Homework 3: Binary Product

This is the first of two assignments in which you will write binary code for the simple machine you created a simulator for in lab. Both homework 3 and homework 4 assume that you have understood that lab’s content well.

The instructions

icode Behaviors: for each icode (3-bit) value, which operation to perform given the operands.

icode operation
0

rA = rB

1

rA &= rB

2

rA += rB

3

do different things for different values of b:

b action
0 rA = ~rA
1 rA = !rA
2 rA = -rA
3 rA = pc
4

rA = read from memory at address rB

5

write rA to memory at address rB

6

do different things for different values of b:

b action
0 rA = read from memory at pc + 1
1 rA &= read from memory at pc + 1
2 rA += read from memory at pc + 1
3 rA = read from memory at the address stored at pc + 1

In all 4 cases, increase pc by 2, not 1, at the end of this instruction

7

Compare rA (as an 8-bit 2’s-complement number) to 0; - if rA <= 0, set pc = rB - otherwise, increment pc like normal.

Running programs

You should create two files

  1. One you work with, that has comments and notes to keep you sane. Call this anything you like.
  2. One you run and submit, which contains nothing but hex bytes separated by white space. You’ll submit this as a file named product.binary (or product.binary.txt if needed)

To test your code, do one of

python3 sim_base.py product.binary

or

java SimBase product.binary

or using the online simulator below, and click the “Browse…” button at the top of the callout pane to load your product.binary into the simulator’s memory.

Online Simulator


this should vanish
this should also

with

Your task

Your code should

  1. Load the values in memory at addresses 0x01 and 0x03 into registers
    • Note: since we have not discussed ways to get other data into our memory yet, we will directly modify your code so that the second (0x01) and fourth (0x03) bytes are the input values.
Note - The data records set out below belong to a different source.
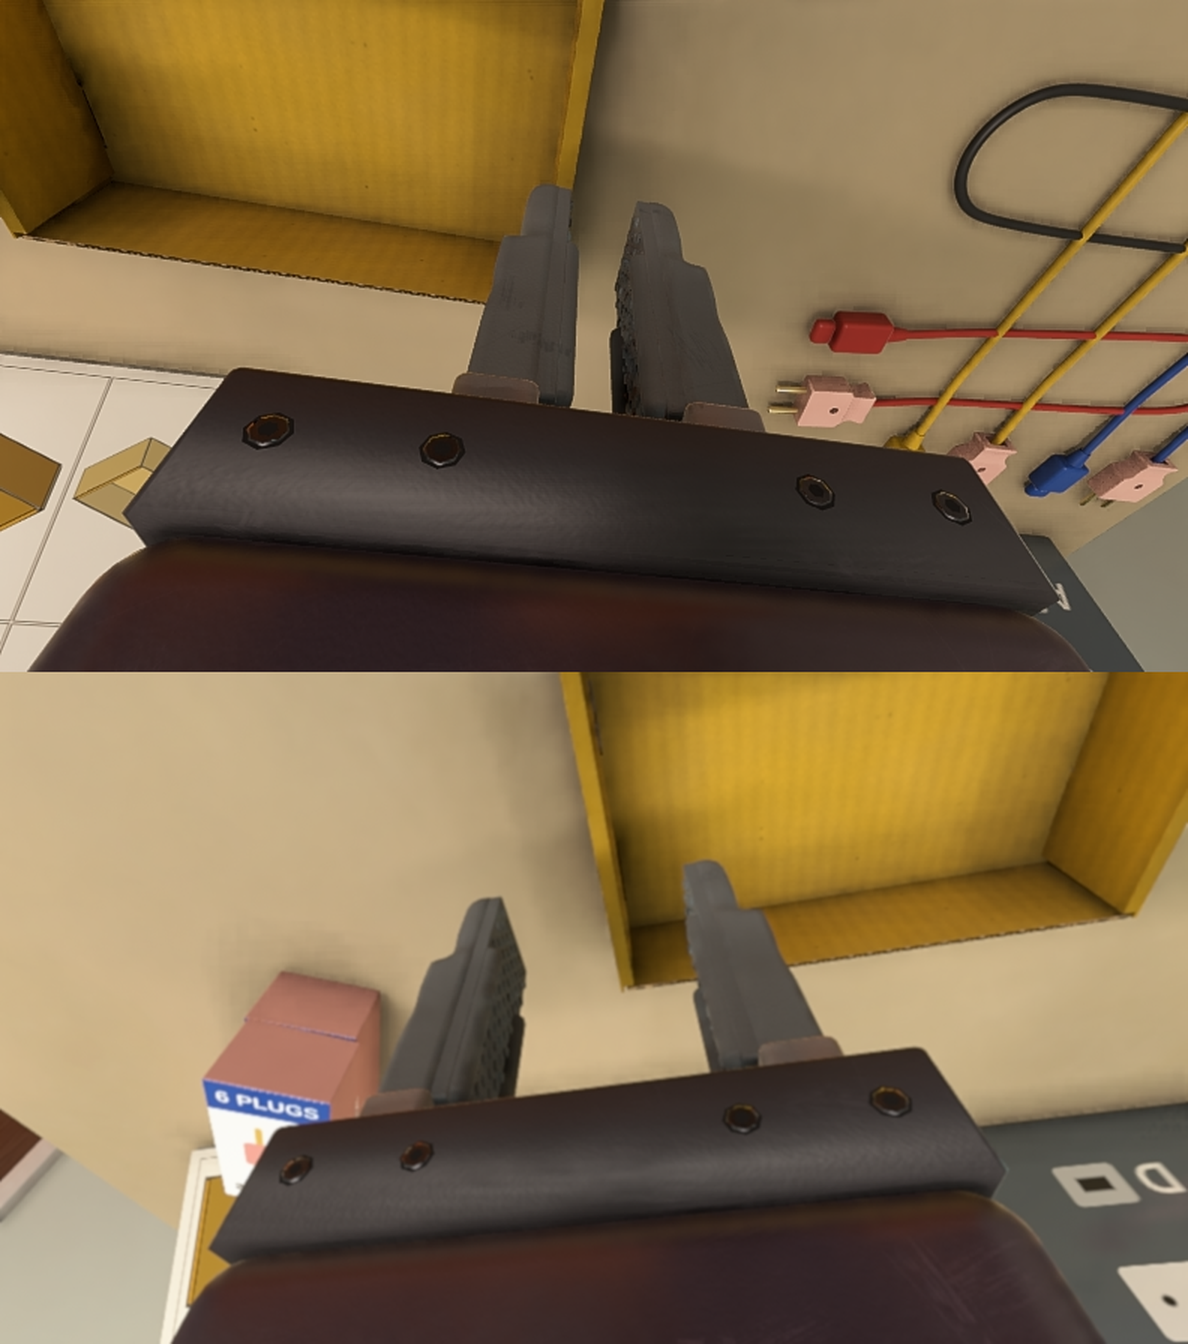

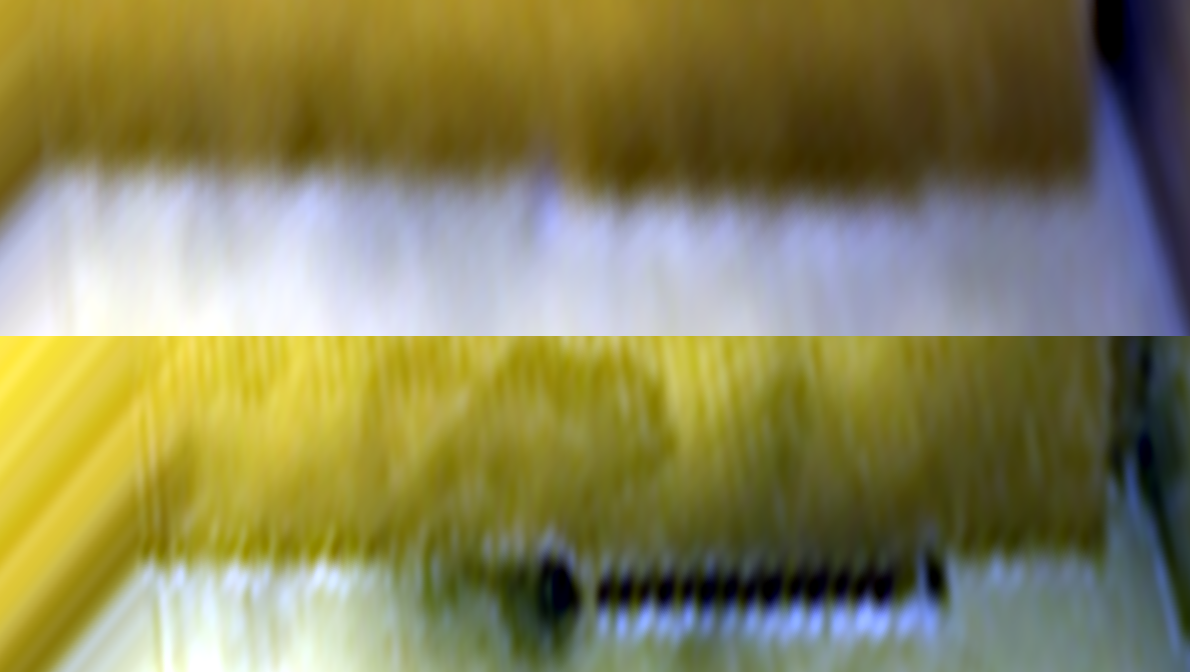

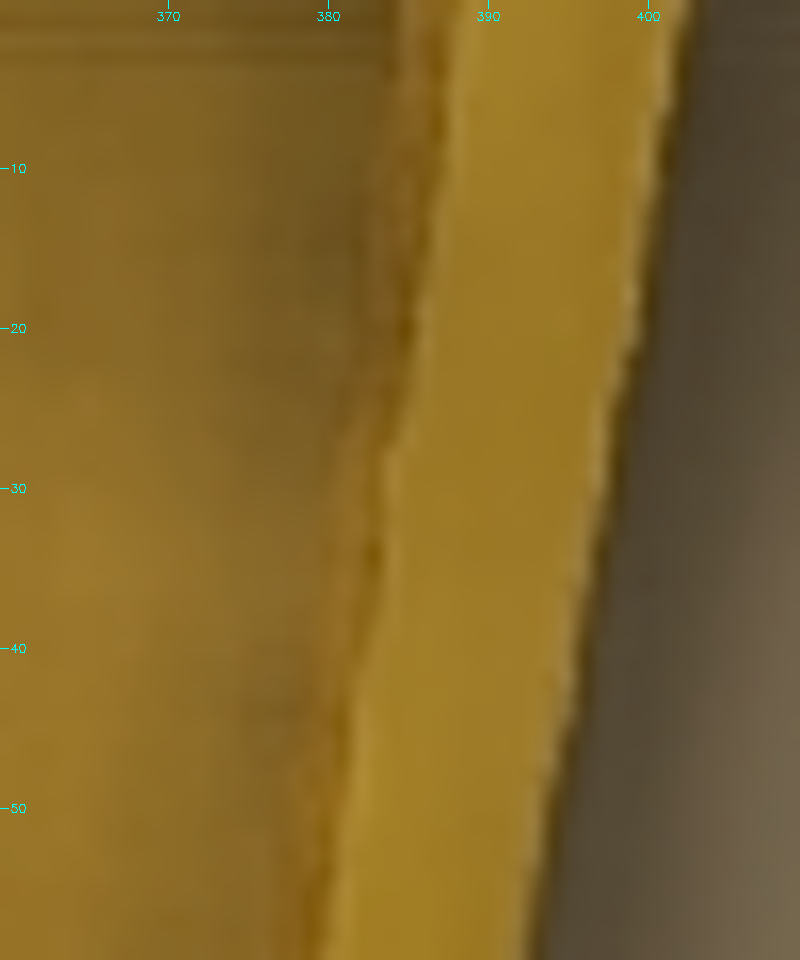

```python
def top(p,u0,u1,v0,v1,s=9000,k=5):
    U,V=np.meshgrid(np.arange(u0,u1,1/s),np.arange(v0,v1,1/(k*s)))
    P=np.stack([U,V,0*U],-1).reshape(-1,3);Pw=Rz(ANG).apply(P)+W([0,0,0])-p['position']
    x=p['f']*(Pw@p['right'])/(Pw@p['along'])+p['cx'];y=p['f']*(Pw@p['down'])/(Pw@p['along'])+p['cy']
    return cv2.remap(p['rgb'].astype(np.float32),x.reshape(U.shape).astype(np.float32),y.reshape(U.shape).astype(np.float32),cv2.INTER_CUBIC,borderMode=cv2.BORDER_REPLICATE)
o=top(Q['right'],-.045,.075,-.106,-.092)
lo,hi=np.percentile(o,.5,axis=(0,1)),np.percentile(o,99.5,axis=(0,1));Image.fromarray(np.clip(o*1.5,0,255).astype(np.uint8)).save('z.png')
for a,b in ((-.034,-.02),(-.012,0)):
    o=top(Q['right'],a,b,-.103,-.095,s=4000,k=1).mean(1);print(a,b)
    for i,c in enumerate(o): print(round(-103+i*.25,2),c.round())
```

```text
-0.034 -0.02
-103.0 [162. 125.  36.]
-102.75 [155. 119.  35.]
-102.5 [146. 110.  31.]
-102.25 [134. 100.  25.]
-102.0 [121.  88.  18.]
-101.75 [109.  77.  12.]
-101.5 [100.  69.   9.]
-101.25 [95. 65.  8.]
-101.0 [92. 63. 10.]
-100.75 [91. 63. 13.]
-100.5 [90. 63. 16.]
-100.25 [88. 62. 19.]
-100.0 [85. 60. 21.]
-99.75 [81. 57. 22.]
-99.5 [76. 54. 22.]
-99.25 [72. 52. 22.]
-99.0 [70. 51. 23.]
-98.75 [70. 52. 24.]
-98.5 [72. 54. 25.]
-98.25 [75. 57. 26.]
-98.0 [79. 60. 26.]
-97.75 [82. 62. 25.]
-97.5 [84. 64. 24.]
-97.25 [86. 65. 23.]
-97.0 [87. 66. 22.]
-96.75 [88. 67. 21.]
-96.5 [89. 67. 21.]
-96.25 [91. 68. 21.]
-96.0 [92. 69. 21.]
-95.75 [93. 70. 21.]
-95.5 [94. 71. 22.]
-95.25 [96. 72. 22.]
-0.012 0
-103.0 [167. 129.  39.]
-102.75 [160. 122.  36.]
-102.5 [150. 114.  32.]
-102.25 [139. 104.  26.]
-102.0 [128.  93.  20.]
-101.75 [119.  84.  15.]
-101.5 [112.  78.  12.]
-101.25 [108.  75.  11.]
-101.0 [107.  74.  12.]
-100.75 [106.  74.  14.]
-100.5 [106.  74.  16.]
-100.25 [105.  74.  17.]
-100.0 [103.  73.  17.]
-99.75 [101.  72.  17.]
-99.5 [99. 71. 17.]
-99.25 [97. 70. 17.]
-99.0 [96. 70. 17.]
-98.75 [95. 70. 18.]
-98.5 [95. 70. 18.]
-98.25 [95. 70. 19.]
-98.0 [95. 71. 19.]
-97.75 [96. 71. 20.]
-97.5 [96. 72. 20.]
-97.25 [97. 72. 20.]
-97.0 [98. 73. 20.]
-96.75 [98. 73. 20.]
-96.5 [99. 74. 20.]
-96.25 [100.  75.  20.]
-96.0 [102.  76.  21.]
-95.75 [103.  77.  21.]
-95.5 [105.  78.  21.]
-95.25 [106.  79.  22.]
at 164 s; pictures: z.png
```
This means your first (0x00) and third (0x02) bytes (instructions) should be very specific operations.
  2. Compute the product of the absolute value of those values (i.e., abs(what’s at 0x01) × abs(what’s at 0x03)), as described below
  3. Store the product at address 0xE0
  4. Halt once it is done

You should ignore overflow, so since 0x79 × 0x23 = 0x108B, the answer should be 0x8B. This is likely to happen automatically without your explicit planning for it.

For example, if product.binary begins __ 10 __ 06 then when it is finished it should have 60 in address 0xE0; in decimal, that is 16 × 6, which is 96. If product.binary begins __ F8 __ FB then when it is finished it should have 28 in address 0xE0; in decimal, that is -8 × -5, which is 40. Similarly, if product.binary begins __ F8 __ 06 then when it is finished it should have 30 in address 0xE0; in decimal, that is abs(-8) × 6 = 8 × 6, which is 48.

Note: We should be able to change the second and fourth bytes of your program to do other product calculations, too.

Either operand may be negative or zero! If either operand is 0, your code should set the value at 0xE0 to 00, which will likely happen automatically in the course of calculating the product. However, if either operand is negative, you may want to change your inputs before calculating the product.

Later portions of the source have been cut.